Mais la seconde guerre mondiale est passée par là et le domaine a été réquisitionné par l'armée, balayé par les exercices militaires, créant un village fantôme là où le bonheur et la joie prévalaient.

"J'adorais cet endroit. J'aimais son côté sauvage, la mer battant les rochers noirs, le cri des oies cendrées dans le ciel, les oeillets maritimes au sommet des falaises, les couleuvres lovées dans la lande, le chant des pêcheurs, le ventre couleur d'arc-en-ciel des maquereaux, l'église silencieuse, la vue de Portland à travers le brouillard et les variations du temps aussi changeant qu'un opéra de Mozart - ensoleillé et chaud, avec des mouettes riant dans la baie, suivi l'instant d'après par une pluie, qui criblait les vagues.
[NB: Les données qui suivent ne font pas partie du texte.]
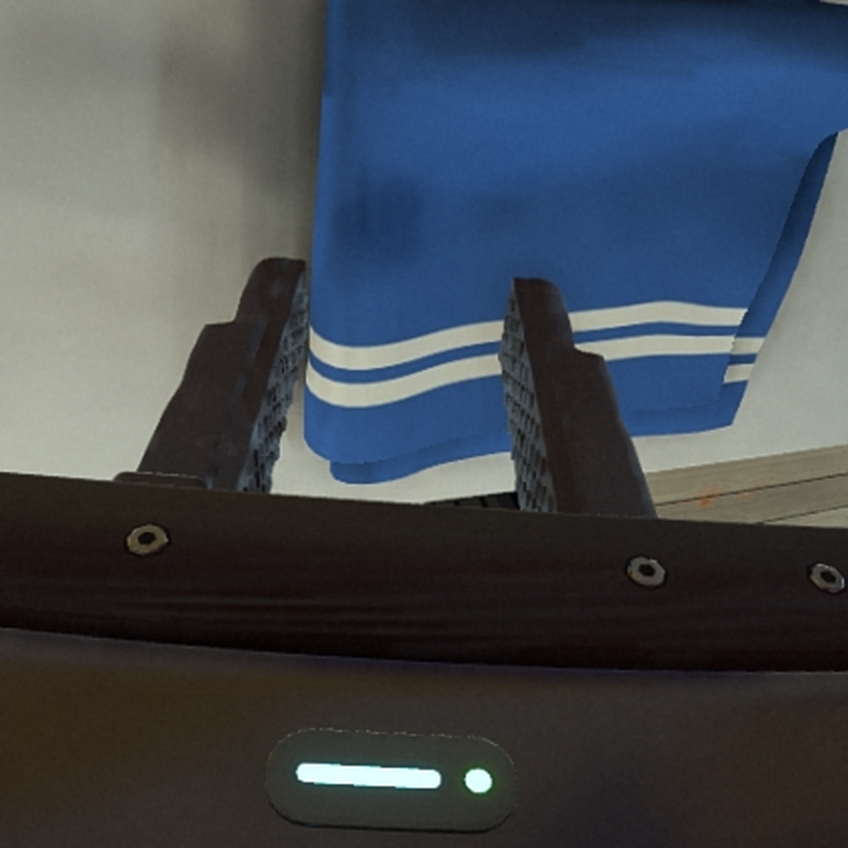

J'aimais les bateaux de pêche et le ressac de la nuit." p. 482

Le contexte historique apporte réalité à une histoire qui reste du domaine de la chick-lit pour ne pas dire de la littérature à l'eau de rose. 

Ce que j'ai moins aimé :

L'histoire de la jeune Elise est en effet très attendue : contrainte de quitter sa famille pour se réfugier au manoir de Tyneford en tant que domestique, elle va connaître les difficultés liées à son changement de rang, jusqu'à ce qu'elle rencontre l'amûûûûr... La psychologie des personnages est relativement sommaire.

Une lecture plaisante qui frôle l'eau de rose...

Premières phrases :

"Quand je ferme les yeux, je vois Tyneford House. Allongée sur mon lit dans le noir, je vois sa façade en pierre calcaire baignant dans le lumière dorée d'une fin d'après-midi. Le soleil se réfléchit dans les fenêtres supérieures, l'air est chargé d'une senteur de magnolia et de sel."

Informations sur le livre :

Le livre de poche 

Vous aimerez aussi :

Du même auteur : Jack Rosenblum rêve en anglais

Autre : L'amour comme par hasard de Eva Rice

D'autres avis :

GaléaAifelleThéomaKeishaLuocine 

 

Le manoir de Tyneford, Natasha Solomons, roman traduit de l'anglais par Lisa Rosenbaum, Le livre de poche (Calmann-Lévy pour la 1ère édition), avril 2014, 7.60 euros

 

Commandé après avoir été tentée par la blogo.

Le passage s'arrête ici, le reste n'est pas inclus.